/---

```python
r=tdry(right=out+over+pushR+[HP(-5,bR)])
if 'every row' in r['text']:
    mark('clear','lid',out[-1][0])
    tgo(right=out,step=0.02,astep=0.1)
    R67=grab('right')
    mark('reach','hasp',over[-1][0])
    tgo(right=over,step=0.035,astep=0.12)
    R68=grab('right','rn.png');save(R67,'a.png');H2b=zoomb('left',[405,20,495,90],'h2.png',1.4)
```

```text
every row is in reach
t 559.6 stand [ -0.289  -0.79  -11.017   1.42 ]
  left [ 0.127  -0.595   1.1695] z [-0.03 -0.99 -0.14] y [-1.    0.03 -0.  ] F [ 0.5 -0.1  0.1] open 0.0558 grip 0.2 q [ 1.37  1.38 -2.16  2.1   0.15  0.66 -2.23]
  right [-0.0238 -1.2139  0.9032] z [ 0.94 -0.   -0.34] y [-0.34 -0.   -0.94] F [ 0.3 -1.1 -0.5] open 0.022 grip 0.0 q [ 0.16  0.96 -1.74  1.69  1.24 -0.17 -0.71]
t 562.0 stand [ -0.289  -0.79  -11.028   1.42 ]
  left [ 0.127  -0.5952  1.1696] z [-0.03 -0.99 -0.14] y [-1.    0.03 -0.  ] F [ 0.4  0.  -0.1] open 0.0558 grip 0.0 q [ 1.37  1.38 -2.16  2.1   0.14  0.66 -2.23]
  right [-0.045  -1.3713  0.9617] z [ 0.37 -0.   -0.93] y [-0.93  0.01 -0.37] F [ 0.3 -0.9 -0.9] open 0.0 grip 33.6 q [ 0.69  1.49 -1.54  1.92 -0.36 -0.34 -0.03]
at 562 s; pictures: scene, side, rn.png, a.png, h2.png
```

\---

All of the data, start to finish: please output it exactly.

```python
r=tdry(right=out+over+pushR+[HP(-5,bR)])
if 'every row' in r['text']:
    mark('clear','lid',out[-1][0])
    tgo(right=out,step=0.02,astep=0.1)
    R67=grab('right')
    mark('reach','hasp',over[-1][0])
    tgo(right=over,step=0.035,astep=0.12)
    R68=grab('right','rn.png');save(R67,'a.png');H2b=zoomb('left',[405,20,495,90],'h2.png',1.4)
```

```text
every row is in reach
t 559.6 stand [ -0.289  -0.79  -11.017   1.42 ]
  left [ 0.127  -0.595   1.1695] z [-0.03 -0.99 -0.14] y [-1.    0.03 -0.  ] F [ 0.5 -0.1  0.1] open 0.0558 grip 0.2 q [ 1.37  1.38 -2.16  2.1   0.15  0.66 -2.23]
  right [-0.0238 -1.2139  0.9032] z [ 0.94 -0.   -0.34] y [-0.34 -0.   -0.94] F [ 0.3 -1.1 -0.5] open 0.022 grip 0.0 q [ 0.16  0.96 -1.74  1.69  1.24 -0.17 -0.71]
t 562.0 stand [ -0.289  -0.79  -11.028   1.42 ]
  left [ 0.127  -0.5952  1.1696] z [-0.03 -0.99 -0.14] y [-1.    0.03 -0.  ] F [ 0.4  0.  -0.1] open 0.0558 grip 0.0 q [ 1.37  1.38 -2.16  2.1   0.14  0.66 -2.23]
  right [-0.045  -1.3713  0.9617] z [ 0.37 -0.   -0.93] y [-0.93  0.01 -0.37] F [ 0.3 -0.9 -0.9] open 0.0 grip 33.6 q [ 0.69  1.49 -1.54  1.92 -0.36 -0.34 -0.03]
at 562 s; pictures: scene, side, rn.png, a.png, h2.png
```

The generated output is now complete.